Ag industry helps with COVID vaccine storage

Syngenta has donated freezers capable of properly storing the Pfizer vaccine

By Diego Flammini
Staff Writer
Farms.com

The U.S. ag industry is doing its part to ensure COVID vaccines can be stored properly.

Syngenta has donated three freezers from Thermo Scientific and Forma Scientific to hospitals in Iowa and North Carolina.

These freezers are likely being used to store the Pfizer vaccine.

The vaccine requires storage conditions of at least -70°C (-94°F), Pfizer’s website says.

The vaccine from Moderna, for contrast, can be stored between 2° and 8°C (36° to 46°F).

The Thermo and Forma Scientific freezers can reach temperatures as low as -86°C (-122.8°F).

“These are specialty freezers, they’re obviously not your domestic freezer for keeping your ice cream,” Ian Jepson, site manager of the RTP Innovation Center in North Carolina, told Farms.com. “We use these in life sciences research for storage of DNA, RNA and antibodies, so they’re well suited for vaccines.”

The research site in North Carolina has nearly 50 freezers it uses for ultra-low temperature storage.

A local hospital in Iowa initially contacted Syngenta researchers voicing concerns about having the ability to store the COVID vaccine.

“Based on that information, I reached out to the (University of North Carolina) hospital system,” Ian Jepson, site manager of the RTP Innovation Center in North Carolina, told Farms.com.

Feedback from the hospitals has been positive.

Hospitals aren’t generally equipped with these kinds of storage equipment, Jepson said.

Health officials “describe it as a game-changer,” he said. “They would not be able to distribute the vaccine unless they have these facilities in place.

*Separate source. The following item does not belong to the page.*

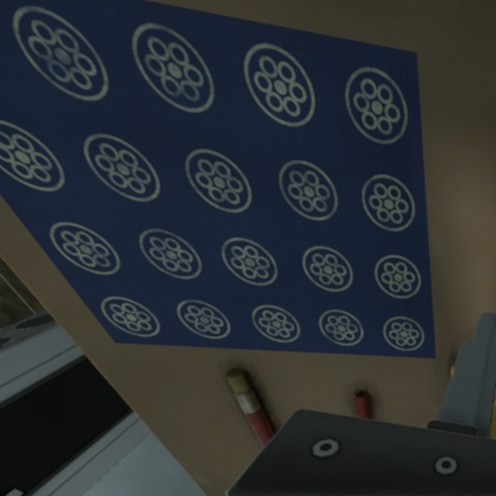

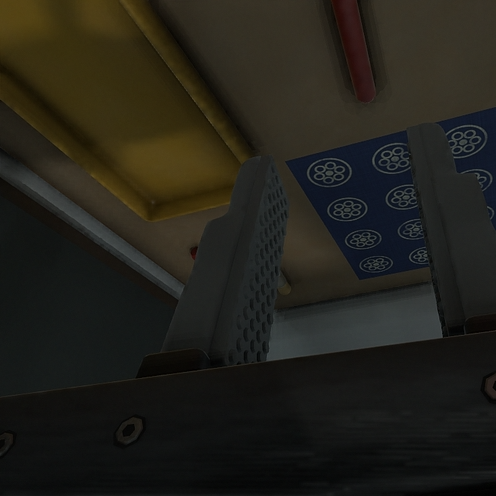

It typically takes six months to order one, and now everybody is trying to buy one. We delivered freezers in December and they’re fully operational.”

These donations represent another way the ag industry works to support communities.

The ag industry has been there for the public since the beginning of the pandemic and will continue to be there to protect food security, Jepson said.